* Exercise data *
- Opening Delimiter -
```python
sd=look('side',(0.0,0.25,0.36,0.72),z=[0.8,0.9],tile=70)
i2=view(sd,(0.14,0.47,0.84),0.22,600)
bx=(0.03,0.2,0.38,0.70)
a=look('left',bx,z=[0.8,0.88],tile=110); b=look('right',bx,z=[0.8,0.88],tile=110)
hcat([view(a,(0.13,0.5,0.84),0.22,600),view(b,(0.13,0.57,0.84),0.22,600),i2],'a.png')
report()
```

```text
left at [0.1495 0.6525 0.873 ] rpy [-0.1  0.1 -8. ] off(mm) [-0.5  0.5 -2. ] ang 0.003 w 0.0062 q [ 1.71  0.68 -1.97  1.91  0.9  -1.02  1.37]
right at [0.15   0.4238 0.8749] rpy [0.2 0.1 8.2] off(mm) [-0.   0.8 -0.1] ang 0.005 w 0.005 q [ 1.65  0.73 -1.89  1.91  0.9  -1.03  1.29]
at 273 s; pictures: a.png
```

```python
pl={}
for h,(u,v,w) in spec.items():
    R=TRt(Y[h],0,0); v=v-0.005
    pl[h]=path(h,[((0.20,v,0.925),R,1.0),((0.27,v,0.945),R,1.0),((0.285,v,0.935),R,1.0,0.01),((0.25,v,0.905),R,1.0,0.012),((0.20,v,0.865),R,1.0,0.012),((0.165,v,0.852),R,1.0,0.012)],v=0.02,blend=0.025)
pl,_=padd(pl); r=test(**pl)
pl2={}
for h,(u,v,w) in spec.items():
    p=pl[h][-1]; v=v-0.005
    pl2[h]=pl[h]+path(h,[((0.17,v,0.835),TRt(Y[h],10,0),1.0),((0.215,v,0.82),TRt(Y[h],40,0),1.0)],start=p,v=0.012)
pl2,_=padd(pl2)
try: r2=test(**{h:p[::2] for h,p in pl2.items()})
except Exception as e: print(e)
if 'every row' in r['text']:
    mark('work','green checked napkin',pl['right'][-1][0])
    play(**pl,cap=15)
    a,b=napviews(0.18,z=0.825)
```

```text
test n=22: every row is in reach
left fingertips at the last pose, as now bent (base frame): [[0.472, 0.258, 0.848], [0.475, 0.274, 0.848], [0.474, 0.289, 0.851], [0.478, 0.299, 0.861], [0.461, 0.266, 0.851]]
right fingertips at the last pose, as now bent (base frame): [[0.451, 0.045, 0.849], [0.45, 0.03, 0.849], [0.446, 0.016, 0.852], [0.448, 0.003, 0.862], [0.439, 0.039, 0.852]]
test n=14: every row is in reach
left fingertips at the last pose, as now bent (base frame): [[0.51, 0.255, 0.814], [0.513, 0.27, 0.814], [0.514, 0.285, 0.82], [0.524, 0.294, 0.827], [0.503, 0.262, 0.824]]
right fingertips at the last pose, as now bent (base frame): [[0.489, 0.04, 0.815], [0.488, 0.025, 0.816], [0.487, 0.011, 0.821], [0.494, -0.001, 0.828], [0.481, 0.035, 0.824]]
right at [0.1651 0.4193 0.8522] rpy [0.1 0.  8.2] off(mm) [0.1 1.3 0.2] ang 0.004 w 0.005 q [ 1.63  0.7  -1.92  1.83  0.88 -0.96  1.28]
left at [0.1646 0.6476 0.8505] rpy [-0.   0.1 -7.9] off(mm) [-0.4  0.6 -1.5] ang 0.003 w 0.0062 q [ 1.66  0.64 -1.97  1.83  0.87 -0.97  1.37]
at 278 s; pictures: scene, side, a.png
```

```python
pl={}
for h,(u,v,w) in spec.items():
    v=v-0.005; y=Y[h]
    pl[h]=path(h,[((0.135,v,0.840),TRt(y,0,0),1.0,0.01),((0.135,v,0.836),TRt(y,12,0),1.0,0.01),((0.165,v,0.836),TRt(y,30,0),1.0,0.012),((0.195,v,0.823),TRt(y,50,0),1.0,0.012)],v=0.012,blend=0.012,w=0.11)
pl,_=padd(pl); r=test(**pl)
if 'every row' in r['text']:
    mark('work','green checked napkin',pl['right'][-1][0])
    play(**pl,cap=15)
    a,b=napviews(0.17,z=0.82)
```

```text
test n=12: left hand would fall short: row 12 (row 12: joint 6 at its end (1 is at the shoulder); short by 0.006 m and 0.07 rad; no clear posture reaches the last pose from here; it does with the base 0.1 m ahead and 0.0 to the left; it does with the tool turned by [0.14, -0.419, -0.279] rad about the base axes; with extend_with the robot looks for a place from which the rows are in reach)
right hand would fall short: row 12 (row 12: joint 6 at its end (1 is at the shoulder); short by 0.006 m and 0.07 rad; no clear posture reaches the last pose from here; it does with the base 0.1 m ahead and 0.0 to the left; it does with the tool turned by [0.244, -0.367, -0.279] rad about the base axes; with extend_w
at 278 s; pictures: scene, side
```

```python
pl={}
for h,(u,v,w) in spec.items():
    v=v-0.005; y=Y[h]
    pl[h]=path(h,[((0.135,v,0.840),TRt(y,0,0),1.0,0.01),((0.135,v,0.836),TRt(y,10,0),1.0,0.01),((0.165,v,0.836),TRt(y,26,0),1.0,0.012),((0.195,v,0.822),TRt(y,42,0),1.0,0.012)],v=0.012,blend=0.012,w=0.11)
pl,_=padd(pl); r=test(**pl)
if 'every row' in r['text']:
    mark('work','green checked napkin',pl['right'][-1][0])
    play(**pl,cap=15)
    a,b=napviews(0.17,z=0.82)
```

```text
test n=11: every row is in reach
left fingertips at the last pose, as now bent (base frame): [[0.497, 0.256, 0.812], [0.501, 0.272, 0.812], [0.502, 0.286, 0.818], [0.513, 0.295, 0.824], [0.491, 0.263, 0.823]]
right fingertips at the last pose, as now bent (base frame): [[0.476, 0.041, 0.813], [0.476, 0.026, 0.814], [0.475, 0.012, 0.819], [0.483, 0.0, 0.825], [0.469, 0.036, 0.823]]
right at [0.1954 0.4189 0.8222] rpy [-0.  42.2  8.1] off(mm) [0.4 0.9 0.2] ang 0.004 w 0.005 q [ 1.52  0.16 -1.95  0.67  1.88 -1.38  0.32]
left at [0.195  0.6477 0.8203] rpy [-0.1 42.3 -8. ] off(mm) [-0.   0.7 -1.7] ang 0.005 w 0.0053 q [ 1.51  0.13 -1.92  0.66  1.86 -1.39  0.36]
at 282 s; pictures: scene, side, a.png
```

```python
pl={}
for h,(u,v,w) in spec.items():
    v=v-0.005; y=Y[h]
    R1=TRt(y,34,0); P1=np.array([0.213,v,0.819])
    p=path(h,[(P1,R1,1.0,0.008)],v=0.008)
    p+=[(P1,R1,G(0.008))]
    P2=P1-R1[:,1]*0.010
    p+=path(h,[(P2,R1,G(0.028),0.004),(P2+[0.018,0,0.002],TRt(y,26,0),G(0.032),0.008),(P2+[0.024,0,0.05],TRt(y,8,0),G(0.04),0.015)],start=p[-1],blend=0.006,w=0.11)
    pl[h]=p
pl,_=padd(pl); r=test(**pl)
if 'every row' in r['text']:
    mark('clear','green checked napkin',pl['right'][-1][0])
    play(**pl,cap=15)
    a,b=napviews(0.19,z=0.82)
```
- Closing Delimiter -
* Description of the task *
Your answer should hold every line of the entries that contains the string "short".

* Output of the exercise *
test n=12: left hand would fall short: row 12 (row 12: joint 6 at its end (1 is at the shoulder); short by 0.006 m and 0.07 rad; no clear posture reaches the last pose from here; it does with the base 0.1 m ahead and 0.0 to the left; it does with the tool turned by [0.14, -0.419, -0.279] rad about the base axes; with extend_with the robot looks for a place from which the rows are in reach)
right hand would fall short: row 12 (row 12: joint 6 at its end (1 is at the shoulder); short by 0.006 m and 0.07 rad; no clear posture reaches the last pose from here; it does with the base 0.1 m ahead and 0.0 to the left; it does with the tool turned by [0.244, -0.367, -0.279] rad about the base axes; with extend_w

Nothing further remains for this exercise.